У Эмели появилось чувство, что не стоит дальше расспрашивать, но она не смогла справиться с любопытством:
— И как же его называют тогда?
Старуха сначала не ответила, а потом, понизив голос, произнесла:
— Здесь он зовется Гастхольмен.
— Гастхольмен? — Нервный смех Эмели унесли волны. — Какое странное название. Почему?
У старушки заблестели глаза.
— Потому что у нас говорят, что души умерших на нем никогда не покидают остров.
Она развернулась и ушла, оставив Эмели стоять посреди мешков и коробок. В одно мгновенье радость сменилась отчаянием, и в горле встал комок. Казалось, смерть наступит в любую секунду. Море было таким огромным, таким свирепым. Оно, казалось, всасывало ее в себя. Эмели не умела плавать, и если лодка перевернется на волнах, она сразу утонет, как бы Карл ни утверждал обратное. Вцепившись еще сильнее в перила, Эмели уставилась взглядом в пол, или в палубу, как ее называл муж.
— Там, впереди, — Грошер, — сообщил Карл.
Это означало, что надо поднять глаза, и Эмели, сделав глубокий вдох, оторвала взгляд от пола и посмотрела туда, куда он показывал. Первое, что ее поразило, — красота острова. Небольшой, он был весь залит солнцем. Серые скалы сверкали на солнце. Маленький домик был весь увит розами. Эмели поразилась, как им удавалось выжить в столь суровых условиях. С западной стороны острова скалы резко обрывались в море, но с восточной мягко спускались к воде. Внезапно волны успокоились. Эмели, уже влюбленная в Грошер, с нетерпением ждала, когда снова почувствует твердую почву под ногами. Она загнала слова старухи глубоко в подсознание. Такая красота просто не могла таить в себе что-то плохое.
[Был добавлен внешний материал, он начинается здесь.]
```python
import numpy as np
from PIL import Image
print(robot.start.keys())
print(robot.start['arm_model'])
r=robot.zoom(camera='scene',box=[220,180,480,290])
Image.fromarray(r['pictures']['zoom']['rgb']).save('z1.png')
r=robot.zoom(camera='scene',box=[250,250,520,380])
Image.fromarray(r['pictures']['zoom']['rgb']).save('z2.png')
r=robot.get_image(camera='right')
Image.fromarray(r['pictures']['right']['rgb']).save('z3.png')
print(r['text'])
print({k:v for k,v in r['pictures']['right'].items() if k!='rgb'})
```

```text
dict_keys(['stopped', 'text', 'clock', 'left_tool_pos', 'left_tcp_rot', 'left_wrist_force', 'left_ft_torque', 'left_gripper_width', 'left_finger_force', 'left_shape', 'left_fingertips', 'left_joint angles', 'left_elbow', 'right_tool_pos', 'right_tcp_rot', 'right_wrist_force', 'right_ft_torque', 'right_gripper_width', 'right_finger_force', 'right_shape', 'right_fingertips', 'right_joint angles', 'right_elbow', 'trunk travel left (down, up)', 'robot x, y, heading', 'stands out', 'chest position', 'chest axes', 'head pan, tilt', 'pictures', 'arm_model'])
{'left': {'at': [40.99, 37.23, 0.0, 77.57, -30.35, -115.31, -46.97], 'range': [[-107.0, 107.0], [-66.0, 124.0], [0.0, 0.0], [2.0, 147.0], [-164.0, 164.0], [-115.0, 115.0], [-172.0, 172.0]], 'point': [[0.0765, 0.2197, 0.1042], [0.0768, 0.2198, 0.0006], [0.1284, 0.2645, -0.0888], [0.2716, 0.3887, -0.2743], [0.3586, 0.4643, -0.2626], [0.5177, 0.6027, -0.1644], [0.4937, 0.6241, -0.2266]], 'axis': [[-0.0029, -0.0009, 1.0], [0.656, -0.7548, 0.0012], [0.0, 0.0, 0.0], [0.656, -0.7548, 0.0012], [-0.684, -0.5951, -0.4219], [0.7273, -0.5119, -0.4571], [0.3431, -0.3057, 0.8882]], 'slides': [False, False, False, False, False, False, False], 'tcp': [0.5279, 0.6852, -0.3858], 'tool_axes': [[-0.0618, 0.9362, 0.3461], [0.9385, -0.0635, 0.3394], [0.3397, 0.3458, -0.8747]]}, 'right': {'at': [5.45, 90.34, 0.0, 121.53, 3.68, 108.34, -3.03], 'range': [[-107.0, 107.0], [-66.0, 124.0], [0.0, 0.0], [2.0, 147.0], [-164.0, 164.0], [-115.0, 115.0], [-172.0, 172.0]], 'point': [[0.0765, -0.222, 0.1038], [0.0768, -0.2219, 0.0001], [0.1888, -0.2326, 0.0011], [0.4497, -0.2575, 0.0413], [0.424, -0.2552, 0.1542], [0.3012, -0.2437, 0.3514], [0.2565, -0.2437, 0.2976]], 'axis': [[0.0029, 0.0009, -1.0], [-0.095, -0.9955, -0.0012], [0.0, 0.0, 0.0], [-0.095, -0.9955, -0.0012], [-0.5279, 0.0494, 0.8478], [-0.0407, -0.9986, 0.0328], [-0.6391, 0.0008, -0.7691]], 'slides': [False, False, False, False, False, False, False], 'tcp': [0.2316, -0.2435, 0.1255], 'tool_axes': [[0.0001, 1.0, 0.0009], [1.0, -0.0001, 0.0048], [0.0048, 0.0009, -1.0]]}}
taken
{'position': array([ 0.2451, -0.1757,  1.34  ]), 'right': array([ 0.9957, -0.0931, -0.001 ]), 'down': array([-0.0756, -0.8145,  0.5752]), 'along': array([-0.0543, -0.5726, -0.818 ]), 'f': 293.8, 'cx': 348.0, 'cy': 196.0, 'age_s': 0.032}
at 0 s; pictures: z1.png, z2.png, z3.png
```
Ночью она снова их слышала. Эти голоса, этот шепот из детства. Часы показывали три, когда она проснулась. Сначала Энни не поняла, что ее разбудило, а потом услышала. Они говорили внизу. Скрипнул стул. О чем могли мертвые разговаривать между собой? О том, что случилось перед тем, как они умерли, или о том, что происходит сейчас?
Энни ощущала их присутствие на острове, сколько себя помнила. Мама рассказывала, что она в детстве вдруг начинала махать рукой или смеяться так, словно видела то, что никто больше не видел. Голос, тень, чье-то присутствие в комнате. Но они не желали ей зла. Энни знала это тогда и знала сейчас. Долгими ночами она лежала в постели без сна, вслушиваясь в их голоса, пока не засыпала под их журчание. Наутро она помнила только это журчание, словно в далеком сне. Энни приготовила завтрак себе и Сэму, но сын отказывался есть свои любимые хлопья.
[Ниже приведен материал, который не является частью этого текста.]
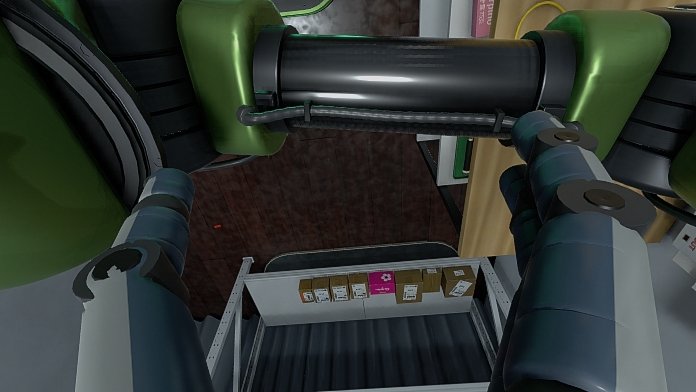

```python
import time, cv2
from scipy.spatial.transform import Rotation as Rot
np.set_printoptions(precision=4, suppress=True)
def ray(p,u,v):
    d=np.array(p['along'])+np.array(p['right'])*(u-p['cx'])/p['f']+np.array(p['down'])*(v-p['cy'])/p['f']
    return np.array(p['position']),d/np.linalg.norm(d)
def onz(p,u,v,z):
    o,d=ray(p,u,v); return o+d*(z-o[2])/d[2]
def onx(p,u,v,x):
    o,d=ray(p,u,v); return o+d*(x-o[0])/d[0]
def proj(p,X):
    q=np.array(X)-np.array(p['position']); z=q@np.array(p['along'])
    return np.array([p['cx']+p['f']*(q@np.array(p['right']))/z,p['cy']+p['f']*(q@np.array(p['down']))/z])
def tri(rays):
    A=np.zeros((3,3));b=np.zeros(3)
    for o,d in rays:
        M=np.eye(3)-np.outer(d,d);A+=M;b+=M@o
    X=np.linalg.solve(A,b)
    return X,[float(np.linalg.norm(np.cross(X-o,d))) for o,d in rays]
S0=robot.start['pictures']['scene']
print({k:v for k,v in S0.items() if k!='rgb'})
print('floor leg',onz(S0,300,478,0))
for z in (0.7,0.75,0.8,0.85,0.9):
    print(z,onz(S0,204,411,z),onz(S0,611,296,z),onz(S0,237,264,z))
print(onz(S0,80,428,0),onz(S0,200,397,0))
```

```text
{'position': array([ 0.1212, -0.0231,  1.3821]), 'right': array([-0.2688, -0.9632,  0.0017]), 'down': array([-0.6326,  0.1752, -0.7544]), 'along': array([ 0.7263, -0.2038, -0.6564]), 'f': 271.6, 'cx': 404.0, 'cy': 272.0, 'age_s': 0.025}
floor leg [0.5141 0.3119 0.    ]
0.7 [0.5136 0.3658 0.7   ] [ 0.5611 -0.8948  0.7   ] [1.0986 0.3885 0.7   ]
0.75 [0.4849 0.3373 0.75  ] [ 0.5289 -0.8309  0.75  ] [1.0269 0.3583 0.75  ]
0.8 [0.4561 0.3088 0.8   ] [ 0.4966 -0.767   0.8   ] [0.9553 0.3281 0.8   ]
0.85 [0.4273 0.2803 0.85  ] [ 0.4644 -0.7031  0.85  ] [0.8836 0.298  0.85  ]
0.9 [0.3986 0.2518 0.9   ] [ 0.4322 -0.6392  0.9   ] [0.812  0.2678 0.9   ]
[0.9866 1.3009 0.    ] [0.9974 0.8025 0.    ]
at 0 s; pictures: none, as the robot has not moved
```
— Милый, ну пожалуйста, хотя бы одну ложечку! — умоляла она его, но все безуспешно. Со вздохом Энни отложила ложку в сторону. — Ты должен есть, понимаешь? — погладила она мальчика по щеке.
Он не произнес ни слова с тех пор, как они прибыли на остров. Но Энни загоняла тревогу в глубь подсознания. Надо дать ему время, не давить на ребенка, просто быть рядом, пока он не забудет все плохое. Пребывание на Грошере пойдет ему на пользу. Тут нет ничего и некого, кроме скал, солнца и соленого моря.
— Знаешь что? Забьем на еду и пойдем искупаемся! — объявила она.
Не получив ответа, Энни просто взяла малыша на руки и вынесла на солнце. Нежно раздев ребенка, она отнесла его на руках в воду, словно младенца, а не пятилетнего карапуза, которым он был. Вода была прохладной, но ребенок не протестовал, позволяя ей окунать его в воду. Энни прижала его голову к своей груди. Отдых — лучшее лекарство. Они подождут здесь, пока шторм не утихнет, пока все не станет как прежде.